A dock worker applies a constant horizontal force of 80.0N to a block of ice on a smooth horizontal floor. The frictional force is negligible. the block starts from rest and moves 11.0 m in the first 5.00s what is the mass of the block of ice?
Calculate a from
S=ut + at2/2
where
S=11 m
u=0
t=5 s
From F=ma
where
F=80 N
a= as calculated above
you would be able to find m.
F = m a
a = 80/m
v = a t = (80/m) t
d = (1/2) a t^2 = (1/2)(80/m) t^2
11 = (1/2) (80/m) (25)
22 m = 80 * 25
I guess you can take it from there.
ljdc
To find the mass of the block of ice, we can use Newton's second law of motion, which states that the force (F) acting on an object is equal to the mass (m) of the object multiplied by its acceleration (a). In this case, we need to find the mass.
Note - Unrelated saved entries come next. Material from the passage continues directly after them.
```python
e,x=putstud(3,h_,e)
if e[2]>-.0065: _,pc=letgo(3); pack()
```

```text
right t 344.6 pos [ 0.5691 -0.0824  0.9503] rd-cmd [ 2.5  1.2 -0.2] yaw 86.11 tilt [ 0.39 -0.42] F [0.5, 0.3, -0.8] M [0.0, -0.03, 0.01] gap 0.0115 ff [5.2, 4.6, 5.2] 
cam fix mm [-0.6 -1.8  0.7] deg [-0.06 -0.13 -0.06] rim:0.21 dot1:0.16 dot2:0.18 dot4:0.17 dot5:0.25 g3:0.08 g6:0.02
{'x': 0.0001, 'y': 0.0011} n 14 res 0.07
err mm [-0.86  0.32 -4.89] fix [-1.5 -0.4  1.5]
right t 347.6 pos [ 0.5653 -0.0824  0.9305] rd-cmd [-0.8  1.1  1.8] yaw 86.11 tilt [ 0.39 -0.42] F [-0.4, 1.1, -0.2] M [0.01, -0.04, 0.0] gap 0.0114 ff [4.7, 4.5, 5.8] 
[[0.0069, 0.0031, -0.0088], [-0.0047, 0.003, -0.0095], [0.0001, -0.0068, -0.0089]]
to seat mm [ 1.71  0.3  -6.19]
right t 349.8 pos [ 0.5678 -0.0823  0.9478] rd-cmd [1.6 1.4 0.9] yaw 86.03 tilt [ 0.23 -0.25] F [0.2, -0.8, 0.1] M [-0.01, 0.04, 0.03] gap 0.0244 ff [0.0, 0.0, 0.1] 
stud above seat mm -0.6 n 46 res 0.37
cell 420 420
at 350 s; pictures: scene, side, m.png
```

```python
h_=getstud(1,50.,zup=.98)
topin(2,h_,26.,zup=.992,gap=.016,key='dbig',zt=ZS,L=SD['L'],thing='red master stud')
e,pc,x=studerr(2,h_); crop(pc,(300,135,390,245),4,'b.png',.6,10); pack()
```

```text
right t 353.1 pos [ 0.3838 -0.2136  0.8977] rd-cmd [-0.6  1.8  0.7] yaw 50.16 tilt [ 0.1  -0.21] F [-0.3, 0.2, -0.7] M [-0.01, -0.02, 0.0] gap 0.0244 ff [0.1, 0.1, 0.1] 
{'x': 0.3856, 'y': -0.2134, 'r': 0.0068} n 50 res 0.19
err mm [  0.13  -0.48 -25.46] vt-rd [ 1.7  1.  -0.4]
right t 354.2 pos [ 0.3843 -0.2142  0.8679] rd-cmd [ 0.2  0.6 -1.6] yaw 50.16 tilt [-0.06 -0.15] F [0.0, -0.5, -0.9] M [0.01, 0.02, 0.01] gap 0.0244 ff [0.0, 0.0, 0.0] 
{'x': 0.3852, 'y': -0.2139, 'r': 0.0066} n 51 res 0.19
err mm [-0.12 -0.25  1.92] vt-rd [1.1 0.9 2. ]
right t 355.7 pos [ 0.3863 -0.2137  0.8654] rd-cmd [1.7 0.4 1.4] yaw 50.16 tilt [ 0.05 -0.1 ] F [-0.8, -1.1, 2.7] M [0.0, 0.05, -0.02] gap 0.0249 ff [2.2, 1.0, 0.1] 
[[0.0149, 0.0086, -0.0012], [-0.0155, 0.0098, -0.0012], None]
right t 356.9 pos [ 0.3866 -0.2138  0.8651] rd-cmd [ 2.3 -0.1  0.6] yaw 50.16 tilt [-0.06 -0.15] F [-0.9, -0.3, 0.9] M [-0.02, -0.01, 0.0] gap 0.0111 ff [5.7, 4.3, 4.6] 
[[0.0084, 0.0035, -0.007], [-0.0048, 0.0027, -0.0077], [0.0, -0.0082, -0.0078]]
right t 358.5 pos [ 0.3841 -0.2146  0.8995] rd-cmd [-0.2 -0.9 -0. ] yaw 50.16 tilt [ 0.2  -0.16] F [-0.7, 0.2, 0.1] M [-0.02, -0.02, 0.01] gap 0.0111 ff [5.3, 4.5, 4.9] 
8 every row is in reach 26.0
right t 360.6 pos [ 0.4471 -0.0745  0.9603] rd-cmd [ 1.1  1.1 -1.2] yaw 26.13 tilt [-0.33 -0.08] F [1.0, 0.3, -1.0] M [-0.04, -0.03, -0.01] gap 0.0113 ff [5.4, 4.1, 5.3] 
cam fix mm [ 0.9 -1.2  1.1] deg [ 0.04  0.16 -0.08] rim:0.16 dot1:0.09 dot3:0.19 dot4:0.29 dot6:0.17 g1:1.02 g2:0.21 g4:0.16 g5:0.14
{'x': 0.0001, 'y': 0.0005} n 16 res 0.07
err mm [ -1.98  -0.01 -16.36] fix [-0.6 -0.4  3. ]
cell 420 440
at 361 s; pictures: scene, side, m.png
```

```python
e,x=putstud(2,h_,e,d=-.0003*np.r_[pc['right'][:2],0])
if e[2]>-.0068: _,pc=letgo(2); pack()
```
We are given the following information:
Force (F) = 80.0 N
Distance (d) = 11.0 m
Time (t) = 5.00 s
First, let's calculate the acceleration of the block using the formula:
a = (final velocity - initial velocity) / time
Since the block starts from rest, the initial velocity is zero. The final velocity can be found using the formula:
v = d / t
Substituting the given values:
v = 11.0 m / 5.00 s = 2.20 m/s
Now we can calculate the acceleration:
a = (2.20 m/s - 0) / 5.00 s = 0.44 m/s^2
Next, we can use the formula Newton's second law formula:
F = m * a
Rearranging the formula, we can solve for mass (m):
m = F / a
Substituting the given values:
m = 80.0 N / 0.44 m/s^2 ≈ 181.82 kg
Therefore, the mass of the block of ice is approximately 181.82 kg.